Figure 9 shows the area specific resistances (ASRs) as a function of temperature T (°C). Above 650 °C, both the polarization resistance (Rp) and ohmic resistance (Re) were relatively small, which means that the catalytic activity of the electrodes is sufficient and the ohmic resistance of the cell components is smaller at higher temperature. At lower temperatures, however, both ohmic and polarization resistance increase significantly. Higher ohmic resistance is generally due to lower ionic conductivity of the electrolyte layer at lower temperatures or may be a consequence of poor electrode/electrolyte contact in cells. The high polarization resistance, Rp, may results from imperfect contact between the electrolyte and the electrodes or a reduced area of three-phase (Ni/YSZ/O2 gas) boundaries.

Conclusion

Ni-YSZ anode and YSZ electrolyte half cells were successfully deposited on porous Hastelloy X substrates by SPS. The thickness of the anode and electrolyte layers was ~40 μm and 10-20 μm, respectively. The NiO-YSZ coating deposition process was optimized by design of experiment. The YSZ electrolyte spray process was examined by changing one parameter at a time.
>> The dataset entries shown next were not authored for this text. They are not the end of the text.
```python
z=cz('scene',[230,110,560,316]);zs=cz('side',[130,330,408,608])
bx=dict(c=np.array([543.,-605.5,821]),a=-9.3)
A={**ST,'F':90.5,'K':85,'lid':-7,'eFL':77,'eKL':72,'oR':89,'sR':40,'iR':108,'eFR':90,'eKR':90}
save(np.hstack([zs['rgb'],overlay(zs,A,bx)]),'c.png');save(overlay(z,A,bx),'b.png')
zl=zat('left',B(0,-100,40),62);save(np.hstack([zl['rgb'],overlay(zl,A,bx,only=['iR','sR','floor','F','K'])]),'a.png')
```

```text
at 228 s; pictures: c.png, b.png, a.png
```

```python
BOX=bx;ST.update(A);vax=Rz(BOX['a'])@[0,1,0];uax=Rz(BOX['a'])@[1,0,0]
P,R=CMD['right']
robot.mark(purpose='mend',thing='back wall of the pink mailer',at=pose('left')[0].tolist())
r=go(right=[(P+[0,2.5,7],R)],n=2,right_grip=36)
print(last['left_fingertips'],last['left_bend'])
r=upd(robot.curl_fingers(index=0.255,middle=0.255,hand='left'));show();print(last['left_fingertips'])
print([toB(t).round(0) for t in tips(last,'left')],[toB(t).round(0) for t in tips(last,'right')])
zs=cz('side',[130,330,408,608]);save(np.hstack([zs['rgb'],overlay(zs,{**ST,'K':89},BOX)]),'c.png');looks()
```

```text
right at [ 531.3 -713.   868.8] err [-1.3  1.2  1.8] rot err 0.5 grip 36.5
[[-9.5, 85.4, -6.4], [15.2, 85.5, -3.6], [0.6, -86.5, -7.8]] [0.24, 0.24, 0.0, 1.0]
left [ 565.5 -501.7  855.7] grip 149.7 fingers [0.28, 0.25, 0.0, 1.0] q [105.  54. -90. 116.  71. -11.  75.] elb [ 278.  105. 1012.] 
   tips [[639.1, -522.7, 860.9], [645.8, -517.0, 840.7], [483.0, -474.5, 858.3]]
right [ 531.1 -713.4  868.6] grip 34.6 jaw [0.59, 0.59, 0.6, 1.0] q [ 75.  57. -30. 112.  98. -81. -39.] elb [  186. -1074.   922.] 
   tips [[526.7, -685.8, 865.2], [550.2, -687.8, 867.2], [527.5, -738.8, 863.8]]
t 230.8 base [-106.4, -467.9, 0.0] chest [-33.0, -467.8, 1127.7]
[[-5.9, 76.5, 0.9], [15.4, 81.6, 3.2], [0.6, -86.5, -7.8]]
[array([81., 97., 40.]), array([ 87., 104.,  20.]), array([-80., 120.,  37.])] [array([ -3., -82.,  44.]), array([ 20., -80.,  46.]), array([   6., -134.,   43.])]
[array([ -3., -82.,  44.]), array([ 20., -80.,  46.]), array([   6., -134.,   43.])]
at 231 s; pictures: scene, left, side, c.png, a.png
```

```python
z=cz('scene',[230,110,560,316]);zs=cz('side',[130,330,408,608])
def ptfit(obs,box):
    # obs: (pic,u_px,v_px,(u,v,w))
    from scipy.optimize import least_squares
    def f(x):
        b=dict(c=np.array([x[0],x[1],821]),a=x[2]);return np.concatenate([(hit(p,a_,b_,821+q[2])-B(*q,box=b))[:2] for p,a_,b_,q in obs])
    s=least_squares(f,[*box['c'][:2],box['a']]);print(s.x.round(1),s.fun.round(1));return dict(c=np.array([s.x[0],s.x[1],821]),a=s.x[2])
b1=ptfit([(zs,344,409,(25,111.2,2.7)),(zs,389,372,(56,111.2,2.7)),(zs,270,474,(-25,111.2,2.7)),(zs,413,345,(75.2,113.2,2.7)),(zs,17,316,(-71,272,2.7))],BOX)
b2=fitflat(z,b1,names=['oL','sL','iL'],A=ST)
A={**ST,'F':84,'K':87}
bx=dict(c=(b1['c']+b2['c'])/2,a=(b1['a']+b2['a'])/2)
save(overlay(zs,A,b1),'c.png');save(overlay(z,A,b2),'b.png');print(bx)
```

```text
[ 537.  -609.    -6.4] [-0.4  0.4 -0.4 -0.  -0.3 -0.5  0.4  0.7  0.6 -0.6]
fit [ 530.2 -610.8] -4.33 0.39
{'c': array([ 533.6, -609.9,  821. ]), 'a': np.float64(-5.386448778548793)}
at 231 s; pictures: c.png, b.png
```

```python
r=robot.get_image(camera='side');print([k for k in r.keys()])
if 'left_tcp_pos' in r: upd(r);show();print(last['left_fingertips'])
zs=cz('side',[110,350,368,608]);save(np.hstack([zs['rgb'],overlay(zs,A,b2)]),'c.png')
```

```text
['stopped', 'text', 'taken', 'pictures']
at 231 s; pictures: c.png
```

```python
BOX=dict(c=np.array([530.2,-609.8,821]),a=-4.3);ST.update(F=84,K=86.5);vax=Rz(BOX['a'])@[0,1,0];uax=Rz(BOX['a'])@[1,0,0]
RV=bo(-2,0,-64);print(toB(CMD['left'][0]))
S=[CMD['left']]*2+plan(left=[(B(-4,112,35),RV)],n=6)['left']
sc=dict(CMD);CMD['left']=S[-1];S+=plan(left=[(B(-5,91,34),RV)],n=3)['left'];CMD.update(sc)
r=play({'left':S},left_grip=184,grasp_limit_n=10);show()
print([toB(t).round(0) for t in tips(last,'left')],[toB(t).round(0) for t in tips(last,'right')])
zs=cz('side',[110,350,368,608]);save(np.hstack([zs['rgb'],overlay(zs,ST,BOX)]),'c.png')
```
The results from the design of experiment indicate that the porosity level in the deposited anode coatings increased with the increase of suspension feed rate while it decreased with the increase of total plasma gas flow and standoff distance. The deposition rate increased with an increase of total gas flow rate, suspension feed rate, and standoff distance. The density of YSZ electrolyte coatings increased as plasma torch input power increased. The anodes of the deposited half cells were porous. The electrolytes were dense, with no interconnected pores. XRD analyses of the as-deposited layers detected cubic YSZ, NiO, and Ni in the anode and cubic YSZ in the electrolyte. Evaluation of the electrochemical performance of these layers indicated that an open cell voltage of 0.989 V at 500 °C and a peak power of 0.610 W/cm2 at 750 °C were reached.